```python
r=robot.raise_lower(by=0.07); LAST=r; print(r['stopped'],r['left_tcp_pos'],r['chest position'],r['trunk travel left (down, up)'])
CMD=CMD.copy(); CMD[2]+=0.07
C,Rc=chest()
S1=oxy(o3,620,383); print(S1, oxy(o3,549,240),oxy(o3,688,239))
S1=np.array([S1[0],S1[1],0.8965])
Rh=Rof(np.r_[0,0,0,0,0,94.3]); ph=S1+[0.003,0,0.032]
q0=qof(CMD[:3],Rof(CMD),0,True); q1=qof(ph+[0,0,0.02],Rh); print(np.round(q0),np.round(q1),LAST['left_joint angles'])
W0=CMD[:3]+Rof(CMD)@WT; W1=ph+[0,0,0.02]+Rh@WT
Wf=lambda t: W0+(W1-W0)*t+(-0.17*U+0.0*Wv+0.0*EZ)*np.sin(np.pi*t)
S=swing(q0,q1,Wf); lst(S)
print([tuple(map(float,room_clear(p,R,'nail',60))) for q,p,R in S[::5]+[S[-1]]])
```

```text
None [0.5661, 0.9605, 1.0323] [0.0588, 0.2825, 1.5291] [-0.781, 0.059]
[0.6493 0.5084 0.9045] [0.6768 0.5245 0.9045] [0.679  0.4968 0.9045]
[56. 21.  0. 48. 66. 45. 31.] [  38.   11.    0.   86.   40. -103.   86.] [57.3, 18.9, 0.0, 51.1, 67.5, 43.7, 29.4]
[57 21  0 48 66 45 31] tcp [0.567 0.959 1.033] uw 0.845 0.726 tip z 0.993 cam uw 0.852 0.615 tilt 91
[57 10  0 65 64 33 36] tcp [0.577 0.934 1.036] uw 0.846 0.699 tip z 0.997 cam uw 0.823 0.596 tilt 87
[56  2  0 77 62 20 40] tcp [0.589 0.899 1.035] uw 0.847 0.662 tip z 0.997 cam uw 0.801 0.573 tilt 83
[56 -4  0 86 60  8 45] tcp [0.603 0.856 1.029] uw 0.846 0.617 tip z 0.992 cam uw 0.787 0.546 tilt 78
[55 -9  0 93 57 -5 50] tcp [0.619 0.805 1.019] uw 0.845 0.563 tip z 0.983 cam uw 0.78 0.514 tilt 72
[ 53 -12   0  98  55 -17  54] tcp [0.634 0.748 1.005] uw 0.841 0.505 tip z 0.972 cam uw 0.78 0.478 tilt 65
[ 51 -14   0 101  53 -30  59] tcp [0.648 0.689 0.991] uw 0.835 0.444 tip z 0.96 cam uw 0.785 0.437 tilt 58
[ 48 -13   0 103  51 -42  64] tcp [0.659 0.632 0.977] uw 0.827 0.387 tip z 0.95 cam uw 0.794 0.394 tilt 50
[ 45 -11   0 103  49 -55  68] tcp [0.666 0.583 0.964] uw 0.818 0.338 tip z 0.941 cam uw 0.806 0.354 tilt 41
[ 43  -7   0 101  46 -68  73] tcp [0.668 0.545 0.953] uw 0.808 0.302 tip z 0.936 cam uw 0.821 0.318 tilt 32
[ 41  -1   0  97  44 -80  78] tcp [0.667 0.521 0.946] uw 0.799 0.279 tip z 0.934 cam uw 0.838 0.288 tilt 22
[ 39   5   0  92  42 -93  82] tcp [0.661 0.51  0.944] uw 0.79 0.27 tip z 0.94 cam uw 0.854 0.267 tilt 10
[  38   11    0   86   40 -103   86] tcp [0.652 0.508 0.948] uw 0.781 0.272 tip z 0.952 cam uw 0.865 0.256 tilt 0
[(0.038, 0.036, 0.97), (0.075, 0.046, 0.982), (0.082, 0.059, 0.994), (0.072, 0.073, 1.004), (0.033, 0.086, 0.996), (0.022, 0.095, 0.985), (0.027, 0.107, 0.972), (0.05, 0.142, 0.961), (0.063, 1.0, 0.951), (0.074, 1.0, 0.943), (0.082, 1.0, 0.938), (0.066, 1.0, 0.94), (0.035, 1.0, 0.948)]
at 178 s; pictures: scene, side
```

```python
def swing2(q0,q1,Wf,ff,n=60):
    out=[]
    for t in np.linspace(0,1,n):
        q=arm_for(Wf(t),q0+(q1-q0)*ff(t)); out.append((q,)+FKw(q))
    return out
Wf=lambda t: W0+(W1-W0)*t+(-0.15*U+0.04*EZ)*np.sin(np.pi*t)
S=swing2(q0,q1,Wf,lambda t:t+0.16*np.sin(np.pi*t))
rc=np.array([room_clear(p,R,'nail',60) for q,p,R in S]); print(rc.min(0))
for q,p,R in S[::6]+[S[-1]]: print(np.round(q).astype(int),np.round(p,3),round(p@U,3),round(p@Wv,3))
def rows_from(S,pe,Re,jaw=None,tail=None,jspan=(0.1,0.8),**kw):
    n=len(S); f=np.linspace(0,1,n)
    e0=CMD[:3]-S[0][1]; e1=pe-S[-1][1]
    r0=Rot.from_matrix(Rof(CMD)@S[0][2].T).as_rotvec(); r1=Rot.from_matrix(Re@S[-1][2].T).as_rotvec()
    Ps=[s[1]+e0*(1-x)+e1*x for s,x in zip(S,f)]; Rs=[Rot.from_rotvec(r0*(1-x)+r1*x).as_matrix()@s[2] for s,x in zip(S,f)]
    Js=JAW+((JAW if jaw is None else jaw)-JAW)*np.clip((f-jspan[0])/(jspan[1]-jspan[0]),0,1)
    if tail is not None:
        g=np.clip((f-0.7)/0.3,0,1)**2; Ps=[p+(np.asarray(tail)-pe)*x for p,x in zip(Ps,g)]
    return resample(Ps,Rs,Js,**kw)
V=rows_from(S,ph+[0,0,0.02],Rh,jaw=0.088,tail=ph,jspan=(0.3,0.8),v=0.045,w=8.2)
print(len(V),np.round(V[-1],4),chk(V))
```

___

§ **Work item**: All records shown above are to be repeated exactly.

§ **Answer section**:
```python
r=robot.raise_lower(by=0.07); LAST=r; print(r['stopped'],r['left_tcp_pos'],r['chest position'],r['trunk travel left (down, up)'])
CMD=CMD.copy(); CMD[2]+=0.07
C,Rc=chest()
S1=oxy(o3,620,383); print(S1, oxy(o3,549,240),oxy(o3,688,239))
S1=np.array([S1[0],S1[1],0.8965])
Rh=Rof(np.r_[0,0,0,0,0,94.3]); ph=S1+[0.003,0,0.032]
q0=qof(CMD[:3],Rof(CMD),0,True); q1=qof(ph+[0,0,0.02],Rh); print(np.round(q0),np.round(q1),LAST['left_joint angles'])
W0=CMD[:3]+Rof(CMD)@WT; W1=ph+[0,0,0.02]+Rh@WT
Wf=lambda t: W0+(W1-W0)*t+(-0.17*U+0.0*Wv+0.0*EZ)*np.sin(np.pi*t)
S=swing(q0,q1,Wf); lst(S)
print([tuple(map(float,room_clear(p,R,'nail',60))) for q,p,R in S[::5]+[S[-1]]])
```

```text
None [0.5661, 0.9605, 1.0323] [0.0588, 0.2825, 1.5291] [-0.781, 0.059]
[0.6493 0.5084 0.9045] [0.6768 0.5245 0.9045] [0.679  0.4968 0.9045]
[56. 21.  0. 48. 66. 45. 31.] [  38.   11.    0.   86.   40. -103.   86.] [57.3, 18.9, 0.0, 51.1, 67.5, 43.7, 29.4]
[57 21  0 48 66 45 31] tcp [0.567 0.959 1.033] uw 0.845 0.726 tip z 0.993 cam uw 0.852 0.615 tilt 91
[57 10  0 65 64 33 36] tcp [0.577 0.934 1.036] uw 0.846 0.699 tip z 0.997 cam uw 0.823 0.596 tilt 87
[56  2  0 77 62 20 40] tcp [0.589 0.899 1.035] uw 0.847 0.662 tip z 0.997 cam uw 0.801 0.573 tilt 83
[56 -4  0 86 60  8 45] tcp [0.603 0.856 1.029] uw 0.846 0.617 tip z 0.992 cam uw 0.787 0.546 tilt 78
[55 -9  0 93 57 -5 50] tcp [0.619 0.805 1.019] uw 0.845 0.563 tip z 0.983 cam uw 0.78 0.514 tilt 72
[ 53 -12   0  98  55 -17  54] tcp [0.634 0.748 1.005] uw 0.841 0.505 tip z 0.972 cam uw 0.78 0.478 tilt 65
[ 51 -14   0 101  53 -30  59] tcp [0.648 0.689 0.991] uw 0.835 0.444 tip z 0.96 cam uw 0.785 0.437 tilt 58
[ 48 -13   0 103  51 -42  64] tcp [0.659 0.632 0.977] uw 0.827 0.387 tip z 0.95 cam uw 0.794 0.394 tilt 50
[ 45 -11   0 103  49 -55  68] tcp [0.666 0.583 0.964] uw 0.818 0.338 tip z 0.941 cam uw 0.806 0.354 tilt 41
[ 43  -7   0 101  46 -68  73] tcp [0.668 0.545 0.953] uw 0.808 0.302 tip z 0.936 cam uw 0.821 0.318 tilt 32
[ 41  -1   0  97  44 -80  78] tcp [0.667 0.521 0.946] uw 0.799 0.279 tip z 0.934 cam uw 0.838 0.288 tilt 22
[ 39   5   0  92  42 -93  82] tcp [0.661 0.51  0.944] uw 0.79 0.27 tip z 0.94 cam uw 0.854 0.267 tilt 10
[  38   11    0   86   40 -103   86] tcp [0.652 0.508 0.948] uw 0.781 0.272 tip z 0.952 cam uw 0.865 0.256 tilt 0
[(0.038, 0.036, 0.97), (0.075, 0.046, 0.982), (0.082, 0.059, 0.994), (0.072, 0.073, 1.004), (0.033, 0.086, 0.996), (0.022, 0.095, 0.985), (0.027, 0.107, 0.972), (0.05, 0.142, 0.961), (0.063, 1.0, 0.951), (0.074, 1.0, 0.943), (0.082, 1.0, 0.938), (0.066, 1.0, 0.94), (0.035, 1.0, 0.948)]
at 178 s; pictures: scene, side
```

```python
def swing2(q0,q1,Wf,ff,n=60):
    out=[]
    for t in np.linspace(0,1,n):
        q=arm_for(Wf(t),q0+(q1-q0)*ff(t)); out.append((q,)+FKw(q))
    return out
Wf=lambda t: W0+(W1-W0)*t+(-0.15*U+0.04*EZ)*np.sin(np.pi*t)
S=swing2(q0,q1,Wf,lambda t:t+0.16*np.sin(np.pi*t))
rc=np.array([room_clear(p,R,'nail',60) for q,p,R in S]); print(rc.min(0))
for q,p,R in S[::6]+[S[-1]]: print(np.round(q).astype(int),np.round(p,3),round(p@U,3),round(p@Wv,3))
def rows_from(S,pe,Re,jaw=None,tail=None,jspan=(0.1,0.8),**kw):
    n=len(S); f=np.linspace(0,1,n)
    e0=CMD[:3]-S[0][1]; e1=pe-S[-1][1]
    r0=Rot.from_matrix(Rof(CMD)@S[0][2].T).as_rotvec(); r1=Rot.from_matrix(Re@S[-1][2].T).as_rotvec()
    Ps=[s[1]+e0*(1-x)+e1*x for s,x in zip(S,f)]; Rs=[Rot.from_rotvec(r0*(1-x)+r1*x).as_matrix()@s[2] for s,x in zip(S,f)]
    Js=JAW+((JAW if jaw is None else jaw)-JAW)*np.clip((f-jspan[0])/(jspan[1]-jspan[0]),0,1)
    if tail is not None:
        g=np.clip((f-0.7)/0.3,0,1)**2; Ps=[p+(np.asarray(tail)-pe)*x for p,x in zip(Ps,g)]
    return resample(Ps,Rs,Js,**kw)
V=rows_from(S,ph+[0,0,0.02],Rh,jaw=0.088,tail=ph,jspan=(0.3,0.8),v=0.045,w=8.2)
print(len(V),np.round(V[-1],4),chk(V))
```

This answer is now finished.